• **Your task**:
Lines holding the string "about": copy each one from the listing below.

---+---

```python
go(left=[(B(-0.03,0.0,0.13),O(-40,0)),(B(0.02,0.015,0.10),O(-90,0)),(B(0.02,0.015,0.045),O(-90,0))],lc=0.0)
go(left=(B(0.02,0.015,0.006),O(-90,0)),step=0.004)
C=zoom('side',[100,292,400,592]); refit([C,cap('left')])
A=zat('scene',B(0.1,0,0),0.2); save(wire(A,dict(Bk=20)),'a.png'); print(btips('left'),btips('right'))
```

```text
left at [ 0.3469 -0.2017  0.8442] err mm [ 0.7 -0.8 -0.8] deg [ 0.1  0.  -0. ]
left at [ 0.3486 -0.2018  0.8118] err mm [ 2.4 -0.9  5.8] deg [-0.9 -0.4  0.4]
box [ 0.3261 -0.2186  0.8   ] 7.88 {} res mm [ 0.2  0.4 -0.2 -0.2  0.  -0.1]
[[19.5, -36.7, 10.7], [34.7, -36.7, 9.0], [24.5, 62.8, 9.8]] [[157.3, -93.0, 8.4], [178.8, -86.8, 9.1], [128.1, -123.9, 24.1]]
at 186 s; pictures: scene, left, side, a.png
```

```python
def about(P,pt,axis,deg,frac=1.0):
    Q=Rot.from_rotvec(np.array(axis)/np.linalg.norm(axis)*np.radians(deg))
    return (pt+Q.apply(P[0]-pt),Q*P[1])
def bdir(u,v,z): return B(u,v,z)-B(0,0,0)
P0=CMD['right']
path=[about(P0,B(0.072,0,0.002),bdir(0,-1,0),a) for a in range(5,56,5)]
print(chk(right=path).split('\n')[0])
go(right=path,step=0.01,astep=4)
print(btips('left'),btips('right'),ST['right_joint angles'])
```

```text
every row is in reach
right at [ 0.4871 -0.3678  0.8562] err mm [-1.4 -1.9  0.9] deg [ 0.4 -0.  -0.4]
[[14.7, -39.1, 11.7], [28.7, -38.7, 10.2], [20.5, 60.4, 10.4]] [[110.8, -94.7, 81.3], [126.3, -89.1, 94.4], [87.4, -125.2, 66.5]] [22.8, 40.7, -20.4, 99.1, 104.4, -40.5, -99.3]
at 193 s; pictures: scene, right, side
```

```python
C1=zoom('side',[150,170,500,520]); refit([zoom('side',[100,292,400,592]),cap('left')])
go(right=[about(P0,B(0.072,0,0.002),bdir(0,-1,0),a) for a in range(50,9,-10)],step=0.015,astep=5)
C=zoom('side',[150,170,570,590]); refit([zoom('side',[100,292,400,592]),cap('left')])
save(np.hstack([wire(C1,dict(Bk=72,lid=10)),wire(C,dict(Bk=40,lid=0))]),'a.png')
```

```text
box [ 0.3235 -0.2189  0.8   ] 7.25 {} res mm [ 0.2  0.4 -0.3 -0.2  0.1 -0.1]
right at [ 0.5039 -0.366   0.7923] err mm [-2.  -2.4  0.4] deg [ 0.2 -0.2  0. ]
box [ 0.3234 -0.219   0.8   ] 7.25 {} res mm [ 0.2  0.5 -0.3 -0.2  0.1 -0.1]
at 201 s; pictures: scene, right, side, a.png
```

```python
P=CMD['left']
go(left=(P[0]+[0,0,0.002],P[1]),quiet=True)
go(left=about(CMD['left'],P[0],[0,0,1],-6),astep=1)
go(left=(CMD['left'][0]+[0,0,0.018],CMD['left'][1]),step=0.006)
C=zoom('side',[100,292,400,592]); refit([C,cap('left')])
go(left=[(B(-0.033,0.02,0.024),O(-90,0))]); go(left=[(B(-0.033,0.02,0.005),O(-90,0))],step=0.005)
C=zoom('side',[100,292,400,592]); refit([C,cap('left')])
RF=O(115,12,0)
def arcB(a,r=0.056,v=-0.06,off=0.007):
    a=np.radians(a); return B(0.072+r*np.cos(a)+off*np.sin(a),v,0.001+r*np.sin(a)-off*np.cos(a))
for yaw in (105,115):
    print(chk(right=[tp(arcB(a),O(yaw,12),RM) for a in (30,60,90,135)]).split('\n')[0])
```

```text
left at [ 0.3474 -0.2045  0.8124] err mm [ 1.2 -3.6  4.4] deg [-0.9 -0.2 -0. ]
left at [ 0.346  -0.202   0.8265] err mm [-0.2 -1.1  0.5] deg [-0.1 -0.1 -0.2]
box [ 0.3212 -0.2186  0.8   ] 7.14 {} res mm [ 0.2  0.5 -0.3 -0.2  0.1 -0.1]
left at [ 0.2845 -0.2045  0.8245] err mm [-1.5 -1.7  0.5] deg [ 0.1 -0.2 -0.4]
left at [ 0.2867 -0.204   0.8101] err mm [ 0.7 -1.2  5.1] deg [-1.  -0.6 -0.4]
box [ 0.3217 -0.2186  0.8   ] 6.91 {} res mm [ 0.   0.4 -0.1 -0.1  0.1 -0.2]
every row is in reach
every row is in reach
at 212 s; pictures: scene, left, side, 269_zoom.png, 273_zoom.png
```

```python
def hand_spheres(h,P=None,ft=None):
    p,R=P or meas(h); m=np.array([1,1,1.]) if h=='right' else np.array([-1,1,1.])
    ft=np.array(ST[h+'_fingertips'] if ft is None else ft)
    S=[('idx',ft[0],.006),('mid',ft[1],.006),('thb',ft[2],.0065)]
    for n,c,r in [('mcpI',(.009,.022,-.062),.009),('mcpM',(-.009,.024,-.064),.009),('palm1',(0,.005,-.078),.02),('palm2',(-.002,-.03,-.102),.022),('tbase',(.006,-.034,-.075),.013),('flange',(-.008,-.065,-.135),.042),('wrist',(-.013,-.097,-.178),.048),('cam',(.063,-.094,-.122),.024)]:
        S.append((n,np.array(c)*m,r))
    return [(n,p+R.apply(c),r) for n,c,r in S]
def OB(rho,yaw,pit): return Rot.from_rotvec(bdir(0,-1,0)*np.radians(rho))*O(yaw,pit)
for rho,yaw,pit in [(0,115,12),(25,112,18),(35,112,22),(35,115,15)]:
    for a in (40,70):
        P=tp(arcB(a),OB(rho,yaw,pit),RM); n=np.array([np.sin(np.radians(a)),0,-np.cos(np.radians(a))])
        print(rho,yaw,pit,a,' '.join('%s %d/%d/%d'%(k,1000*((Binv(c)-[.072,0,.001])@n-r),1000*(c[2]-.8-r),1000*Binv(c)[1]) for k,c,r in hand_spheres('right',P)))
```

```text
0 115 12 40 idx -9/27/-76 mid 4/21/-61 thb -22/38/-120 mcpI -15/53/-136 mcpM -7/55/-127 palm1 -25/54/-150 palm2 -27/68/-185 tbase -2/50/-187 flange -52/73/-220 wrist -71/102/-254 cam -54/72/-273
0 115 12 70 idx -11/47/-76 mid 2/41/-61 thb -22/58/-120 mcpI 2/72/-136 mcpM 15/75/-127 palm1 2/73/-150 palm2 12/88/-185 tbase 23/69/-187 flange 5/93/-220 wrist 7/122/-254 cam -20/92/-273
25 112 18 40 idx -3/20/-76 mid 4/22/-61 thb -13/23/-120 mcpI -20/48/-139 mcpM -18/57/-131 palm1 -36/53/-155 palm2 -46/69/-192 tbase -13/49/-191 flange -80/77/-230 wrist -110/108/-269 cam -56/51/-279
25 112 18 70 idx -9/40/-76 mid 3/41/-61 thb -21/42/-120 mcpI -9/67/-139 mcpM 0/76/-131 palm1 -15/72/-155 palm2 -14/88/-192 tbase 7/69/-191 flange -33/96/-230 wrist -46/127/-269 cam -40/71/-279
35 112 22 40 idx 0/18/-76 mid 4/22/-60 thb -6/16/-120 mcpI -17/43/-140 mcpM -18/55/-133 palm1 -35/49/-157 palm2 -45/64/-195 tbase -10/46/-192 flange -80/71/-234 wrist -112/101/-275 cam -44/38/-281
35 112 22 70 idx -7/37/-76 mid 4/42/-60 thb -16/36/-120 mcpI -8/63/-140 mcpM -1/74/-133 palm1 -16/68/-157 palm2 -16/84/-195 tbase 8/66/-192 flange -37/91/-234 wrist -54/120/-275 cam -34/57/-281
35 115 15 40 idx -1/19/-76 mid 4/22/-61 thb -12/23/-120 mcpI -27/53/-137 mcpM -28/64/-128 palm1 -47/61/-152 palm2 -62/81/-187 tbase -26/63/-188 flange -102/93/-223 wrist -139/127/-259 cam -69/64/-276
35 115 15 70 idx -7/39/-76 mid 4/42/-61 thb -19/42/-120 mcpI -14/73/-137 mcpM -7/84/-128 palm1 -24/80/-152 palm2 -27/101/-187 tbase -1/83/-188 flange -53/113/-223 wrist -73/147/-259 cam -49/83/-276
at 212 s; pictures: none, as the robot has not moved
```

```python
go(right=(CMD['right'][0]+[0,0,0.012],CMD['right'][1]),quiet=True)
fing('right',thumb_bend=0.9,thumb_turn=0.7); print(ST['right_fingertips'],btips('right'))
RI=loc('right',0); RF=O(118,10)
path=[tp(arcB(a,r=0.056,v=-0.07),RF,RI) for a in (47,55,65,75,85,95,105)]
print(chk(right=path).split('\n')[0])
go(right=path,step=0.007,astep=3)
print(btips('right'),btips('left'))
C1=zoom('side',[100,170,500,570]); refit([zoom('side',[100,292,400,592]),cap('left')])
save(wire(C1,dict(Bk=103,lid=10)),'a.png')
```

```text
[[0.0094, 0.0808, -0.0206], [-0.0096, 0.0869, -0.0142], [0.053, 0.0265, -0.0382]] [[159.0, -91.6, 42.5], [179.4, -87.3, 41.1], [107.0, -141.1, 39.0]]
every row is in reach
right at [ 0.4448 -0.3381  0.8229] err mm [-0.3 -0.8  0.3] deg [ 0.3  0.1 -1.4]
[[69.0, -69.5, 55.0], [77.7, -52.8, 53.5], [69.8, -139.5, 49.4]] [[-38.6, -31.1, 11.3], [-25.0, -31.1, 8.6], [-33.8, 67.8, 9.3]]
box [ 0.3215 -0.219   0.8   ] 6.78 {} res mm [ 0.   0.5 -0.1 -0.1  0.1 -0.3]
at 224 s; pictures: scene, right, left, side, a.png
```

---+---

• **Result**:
def about(P,pt,axis,deg,frac=1.0):
path=[about(P0,B(0.072,0,0.002),bdir(0,-1,0),a) for a in range(5,56,5)]
go(right=[about(P0,B(0.072,0,0.002),bdir(0,-1,0),a) for a in range(50,9,-10)],step=0.015,astep=5)
go(left=about(CMD['left'],P[0],[0,0,1],-6),astep=1)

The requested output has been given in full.